Cutting off their kiss, she sprang away from Shane, practically leaping back behind her desk. Barriers, barriers! Plenty of barriers. No one could suspect.

Shit.

He was so much trouble for her. Why hadn’t she seen that the door was still open, for god’s sake?

She recognized the voices outside—her boss, Albert, and a couple of the orderlies, discussing football.

“So wonderful to have some time with you,” she said loudly, loud enough for them to hear outside. “I’ll see you tomorrow, all right?”

Shane gave her a slightly quizzical look, but then smiled and left out through the door.

“That...” she shook her head. “That was a mistake.”

But she had to admit, it was a very nice one.

Chapter 10:

After the kiss with Olivia, the rest of the day raced by and the evening arrived quickly for Shane.

His thoughts tried their honest best to be filled with her, and only her. She was beautiful, and brunette, and soft, and honest, and nice, and he
wanted
her.

But of course, his thoughts already had a very concrete appointment with much, much older desires than any newly springing wells of affection for Olivia Martin. Try as he might to silence them, all his brain really wanted to focus on was having another drink.

And so, even though he wasn't sure he wanted to—in fact, he was pretty sure he would hate himself for doing it—he planned his escape, bit by bit.

Shane found his opportunity to leave just as Rawls had said, when the orderlies changed posts. He had a distraction planned—accidentally spilling the coffee or something similar—but it ended up not being necessary. There was a football game on, and everyone was glued to the television—kept on for an extra half-hour to watch the fourth quarter.

Sports, Shane guessed, were as good of an escape as any if you didn’t have any drugs available.

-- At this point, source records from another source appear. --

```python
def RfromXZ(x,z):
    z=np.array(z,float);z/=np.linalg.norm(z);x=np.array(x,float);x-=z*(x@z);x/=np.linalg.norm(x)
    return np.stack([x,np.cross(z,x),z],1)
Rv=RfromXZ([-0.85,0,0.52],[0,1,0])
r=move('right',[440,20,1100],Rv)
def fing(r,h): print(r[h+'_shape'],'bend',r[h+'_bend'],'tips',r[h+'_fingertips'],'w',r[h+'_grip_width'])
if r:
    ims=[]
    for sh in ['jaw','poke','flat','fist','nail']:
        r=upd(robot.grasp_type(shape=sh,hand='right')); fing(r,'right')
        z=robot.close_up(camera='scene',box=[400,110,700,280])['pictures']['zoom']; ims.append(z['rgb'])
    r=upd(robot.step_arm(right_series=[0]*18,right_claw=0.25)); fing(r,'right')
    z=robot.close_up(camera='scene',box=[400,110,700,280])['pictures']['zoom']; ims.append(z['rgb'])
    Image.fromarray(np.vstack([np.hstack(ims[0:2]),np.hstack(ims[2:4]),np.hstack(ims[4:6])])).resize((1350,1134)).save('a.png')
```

Maybe he’d find out soon. But not until after tonight. He snuck out through the front door, and slipped out into the night. It was cool—but not so cold. His flannel sweater kept him warm enough, and a drink would warm him up plenty.

This was a perfect time for a drink, he thought. A perfect time for one last drink, definitely. One last couple of drinks, he meant. One last good drunk, anyway. That would take more than just a drink or two. Just one good honest drunk, where he had the kind of night he wanted and he was in control of his pleasure. He just needed to eject it from his system, that was all. Once he did that...once he did that, he could really focus in on those burgeoning feelings of peace he felt when he was talking with Olivia.